Piano per il Sud: incentivi per le imprese, grandi opere e legalità

Pubblicato il 25 Novembre 2010 19:52 | Ultimo aggiornamento: 25 Novembre 2010 21:33

Dalle imprese, soprattutto le medio-piccole, alla scuola, dalle ferrovie alla lotta al lavoro nero. Sono queste le principali aree d’intervento contenute nella bozza del Piano nazionale per il Sud, presentato dal governo alle parti sociali e alle Regioni, per approdare  in Consiglio dei ministri. Quanto alle risorse, domani dovrebbe anche essere approvata la delibera Cipe per l’assegnazione e la tempistica delle risorse per il Sud, l’obiettivo è quello di sbloccare i fondi Fas 2007-2013. Ecco i punti chiave del documento messo a punto dall’esecutivo.

– INCENTIVI IMPRESE: Il Piano, si legge nella bozza, ”passa per la nascita di un grande Fondo Jeremie Mezzogiorno (Joint European Resources for Micro to Medium Enterprise)”, ovvero di uno strumento gestito dalla Banca del Mezzogiorno (altro caposaldo del piano) a disposizione delle Piccole e medie imprese ”che utilizzi i fondi strutturali europei”. ‘Jeremie’ non opererà, si precisa ”con la logica del fondo perduto ma come fondo rotativo per sostenere il credito agevolato, il capitale di rischio e le garanzie”. In generale, la riforma degli incentivi per le imprese ha tre parole chiave: ”Automaticità, semplificazione e concentrazione”.

– RICERCA, INNOVAZIONE E ISTRUZIONE: Ammontano a 12,5 miliardi di euro i fondi destinati alla ricerca, allo sviluppo tecnologico e all’innovazione, si tratta delle risorse che rientrano nell’ambito della politica di coesione 2007-2013, relative alle sole Regioni dell’obiettivo Convergenza. Inoltre, si stabilisce di costruire ”nuovi edifici scolastici”, che vadano a sostituire strutture ”inadeguate”. Le risorse ”potranno essere assicurate dagli investimenti coordinati dagli enti di previdenza e assistenza sociale”.

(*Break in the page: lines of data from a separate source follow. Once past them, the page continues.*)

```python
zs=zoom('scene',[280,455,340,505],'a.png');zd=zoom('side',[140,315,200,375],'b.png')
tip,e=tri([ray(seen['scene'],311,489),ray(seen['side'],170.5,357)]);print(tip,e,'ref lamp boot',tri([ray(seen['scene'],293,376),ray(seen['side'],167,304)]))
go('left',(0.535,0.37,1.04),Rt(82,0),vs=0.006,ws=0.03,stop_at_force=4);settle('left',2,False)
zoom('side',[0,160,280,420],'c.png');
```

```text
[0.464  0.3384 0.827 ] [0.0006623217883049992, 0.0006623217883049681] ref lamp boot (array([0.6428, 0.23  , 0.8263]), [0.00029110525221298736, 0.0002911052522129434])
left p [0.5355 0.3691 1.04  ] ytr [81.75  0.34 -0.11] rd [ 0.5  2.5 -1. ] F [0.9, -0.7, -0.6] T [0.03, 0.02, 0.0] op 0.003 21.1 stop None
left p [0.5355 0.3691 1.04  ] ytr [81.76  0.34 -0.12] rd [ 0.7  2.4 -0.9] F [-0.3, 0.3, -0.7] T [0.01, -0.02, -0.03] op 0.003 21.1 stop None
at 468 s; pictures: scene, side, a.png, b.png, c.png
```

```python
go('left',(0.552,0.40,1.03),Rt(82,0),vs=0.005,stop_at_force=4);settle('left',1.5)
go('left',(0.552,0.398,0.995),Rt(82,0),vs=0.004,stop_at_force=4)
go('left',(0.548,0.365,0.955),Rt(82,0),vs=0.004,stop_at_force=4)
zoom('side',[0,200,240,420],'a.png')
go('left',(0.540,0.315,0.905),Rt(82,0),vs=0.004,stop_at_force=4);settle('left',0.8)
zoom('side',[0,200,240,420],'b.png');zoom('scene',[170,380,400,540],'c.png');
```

– LEGALITA’: vale a dire contrasto al lavoro nero e alla criminalità. Obiettivi da perseguire attraverso un rafforzamento degli interventi per la trasparenza degli appalti pubblici, un piano per la lotta al sommerso, la riduzione della litigiosità con forme conciliatorie e il miglioramento della performance dei servizi di giustizia.

– GRANDI OPERE: Il focus sulle infrastrutture punta a rinforzare i collegamenti, soprattutto per quanto riguarda le linee ferroviarie, ma anche le strade. A proposito, esempi sono l’Alta velocità Napoli-Bari e la Salerno-Reggio Calabria.

– SERVIZI PUBBLICI LOCALI: lo scopo è spronare gli investimenti sul settore per migliorarne la qualità. Basti pensare che peso hanno per il Sud la rete idrica e la raccolta dei rifiuti.